Together with his wife, Anne Grete Eidsvig, Røkke has established the Aker Scholarship in partnership with Aker ASA to support Norwegian students' graduate studies at internationally leading universities. Aker Scholarship's objective is to inspire recipients to make a difference in the development of Norwegian business, industry, and society. Røkke's family's company, TRG, finances Aker Scholarships through donations to their Foundation of Education; Aker ASA administers the scholarship program. The purpose of the Aker Scholarship is to offer highly qualified candidates, with a strong link to Norway, an opportunity to pursue an advanced degree at a high-level university, and to support the development of the scholar's social commitment.

In 2018, Røkke and TRG, along with the other Aker companies, founded Stiftelsen VI (The VI Foundation). Røkke's privately owned company, TRG, provided the foundation's starting capital of NOK 25 million. Stiftelsen VI aspires to become a resource and competence centre for disabled people's opportunities and rights, and create equal opportunities to perform. Amongst other things, VI wants to inspire and motivate to physical activity. Aker ASA, Aker-owned companies and Kjell Inge Røkke's private company TRG have committed to a contribution of NOK 125 million over the next five years.

In 2017, Røkke gave a donation to the family's local soccer club, Frisk Asker, to fund new artificial turf and a new clubhouse. Røkke has previously given NOK 10 million (approx US$1.19 million) to fund 20 mini-pitches for local sports teams and housing associations in his home municipality, Asker. When Røkke and his family moved to Asker in 2010, he helped finance a walking and cycling route in the area.

==Personal life==
Røkke is married, with four children, and lives in Vettre, Norway. He is known for having several exclusive cars, including a Ford GT acquired in August 2016. In September 2022, he announced that he is moving to Lugano, Switzerland.

==Football==
Røkke is also known for his involvement in football, and became involved with Norwegian club Molde FK in 1993. He was also central to the funding of the club's new stadium, which got the nickname "Røkkeløkka" (English: "The Røkke Park"). Some estimates suggest that he has spent about NOK 400 million funding the club.

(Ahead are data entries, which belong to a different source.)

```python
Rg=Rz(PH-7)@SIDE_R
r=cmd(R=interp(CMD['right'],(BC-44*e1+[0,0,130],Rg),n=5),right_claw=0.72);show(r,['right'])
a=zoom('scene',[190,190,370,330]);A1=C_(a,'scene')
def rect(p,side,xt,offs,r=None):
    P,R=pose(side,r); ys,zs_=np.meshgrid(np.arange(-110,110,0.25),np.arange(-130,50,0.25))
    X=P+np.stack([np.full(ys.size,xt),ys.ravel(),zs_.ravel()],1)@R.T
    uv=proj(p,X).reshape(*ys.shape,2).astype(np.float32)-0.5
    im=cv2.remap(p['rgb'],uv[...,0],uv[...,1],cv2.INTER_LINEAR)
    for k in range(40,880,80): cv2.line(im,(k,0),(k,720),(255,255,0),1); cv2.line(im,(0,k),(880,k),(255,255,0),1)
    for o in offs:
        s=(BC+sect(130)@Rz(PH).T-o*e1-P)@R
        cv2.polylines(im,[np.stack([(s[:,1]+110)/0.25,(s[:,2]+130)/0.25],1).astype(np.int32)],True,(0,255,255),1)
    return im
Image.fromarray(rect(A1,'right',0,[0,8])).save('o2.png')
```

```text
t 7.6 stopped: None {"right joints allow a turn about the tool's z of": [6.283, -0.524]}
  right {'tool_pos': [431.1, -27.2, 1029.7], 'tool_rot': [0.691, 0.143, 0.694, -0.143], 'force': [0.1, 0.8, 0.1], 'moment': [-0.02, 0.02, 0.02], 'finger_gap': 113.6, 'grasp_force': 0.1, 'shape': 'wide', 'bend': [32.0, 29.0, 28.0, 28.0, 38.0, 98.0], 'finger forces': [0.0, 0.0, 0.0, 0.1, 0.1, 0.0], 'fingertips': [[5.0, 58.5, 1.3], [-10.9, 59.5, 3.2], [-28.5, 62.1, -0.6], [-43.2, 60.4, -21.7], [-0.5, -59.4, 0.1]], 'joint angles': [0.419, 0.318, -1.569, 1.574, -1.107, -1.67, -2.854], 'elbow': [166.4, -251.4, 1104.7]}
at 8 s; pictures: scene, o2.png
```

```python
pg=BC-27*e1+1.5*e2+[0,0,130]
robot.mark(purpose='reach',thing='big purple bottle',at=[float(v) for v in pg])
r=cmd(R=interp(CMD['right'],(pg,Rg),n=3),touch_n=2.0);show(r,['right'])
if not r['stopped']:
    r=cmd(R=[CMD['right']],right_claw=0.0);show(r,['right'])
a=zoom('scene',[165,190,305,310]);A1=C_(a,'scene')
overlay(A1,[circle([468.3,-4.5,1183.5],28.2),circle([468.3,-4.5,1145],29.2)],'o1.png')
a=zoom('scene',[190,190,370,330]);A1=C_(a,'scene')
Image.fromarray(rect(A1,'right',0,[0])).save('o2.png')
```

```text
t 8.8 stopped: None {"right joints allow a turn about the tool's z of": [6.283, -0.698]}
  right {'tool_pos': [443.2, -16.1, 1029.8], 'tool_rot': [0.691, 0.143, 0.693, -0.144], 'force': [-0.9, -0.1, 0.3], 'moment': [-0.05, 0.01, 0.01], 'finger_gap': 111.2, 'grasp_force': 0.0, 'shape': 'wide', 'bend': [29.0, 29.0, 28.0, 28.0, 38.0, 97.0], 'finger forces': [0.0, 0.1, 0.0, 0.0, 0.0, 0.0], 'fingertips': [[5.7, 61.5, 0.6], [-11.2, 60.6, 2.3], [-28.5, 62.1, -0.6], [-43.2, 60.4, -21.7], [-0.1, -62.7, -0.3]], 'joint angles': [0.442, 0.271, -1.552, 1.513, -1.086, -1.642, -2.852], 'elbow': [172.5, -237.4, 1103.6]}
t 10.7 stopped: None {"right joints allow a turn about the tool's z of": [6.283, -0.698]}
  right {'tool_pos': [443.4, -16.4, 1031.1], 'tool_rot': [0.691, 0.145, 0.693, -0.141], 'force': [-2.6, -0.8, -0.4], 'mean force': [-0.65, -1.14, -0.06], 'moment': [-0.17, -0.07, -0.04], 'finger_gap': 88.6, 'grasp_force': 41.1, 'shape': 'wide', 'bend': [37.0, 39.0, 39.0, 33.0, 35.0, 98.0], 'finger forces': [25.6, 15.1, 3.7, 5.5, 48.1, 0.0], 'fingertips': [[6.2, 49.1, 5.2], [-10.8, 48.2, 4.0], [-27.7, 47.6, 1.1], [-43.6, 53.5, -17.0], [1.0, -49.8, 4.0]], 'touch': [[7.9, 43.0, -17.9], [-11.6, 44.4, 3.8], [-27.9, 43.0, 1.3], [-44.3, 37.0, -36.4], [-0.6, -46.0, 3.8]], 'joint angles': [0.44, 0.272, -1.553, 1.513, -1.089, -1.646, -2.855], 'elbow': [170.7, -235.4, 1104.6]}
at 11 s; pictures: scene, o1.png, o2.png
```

Røkke, along with his former business partner Bjørn Rune Gjelsten, also bought into Wimbledon Football Club in the late 1990s, becoming a joint owner of the team in 2000. The following year, with the club homeless since leaving their Plough Lane ground in 1991 and playing at Crystal Palace's Selhurst Park stadium in Croydon, southeast London, Røkke and Gjelsten, along with chairman Charles Koppel and businessman Pete Winkelman agreed to relocate the team from London to Milton Keynes, a town around 60 miles from their traditional base. The move was controversial and sparked a year of protest at matches from Wimbledon fans, determined not to let their club be 'franchised'. Although common in American sport, the relocation of a professional English football club had never been done before. After rejections from the Football League and The FA, the decision was eventually passed on to a three-man arbitration panel, the outcome being two to one in favour of the move. Wimbledon fans, outraged with the decision, agreed to form a new club to support, AFC Wimbledon, and declared a boycott on their former team. The following season, Wimbledon FC would go on to play in front of record low crowds, including just 664 for a League Cup game against Rotherham, before finally completing the move in September 2003. It renamed itself a year later, adopting the name Milton Keynes Dons.

==Boat license conviction==
In 2005, Røkke was convicted of bribery and license fraud after paying a Swedish official to issue skipper's licenses to Røkke himself, his butler, and a Norwegian ship broker. The skipper's license came into focus after Røkke's yacht, the Celina Bella, ran aground near Strömstad in 2001. Røkke eventually served 24–25 days in jail of a 120-day prison and probation sentence, before being released on parole.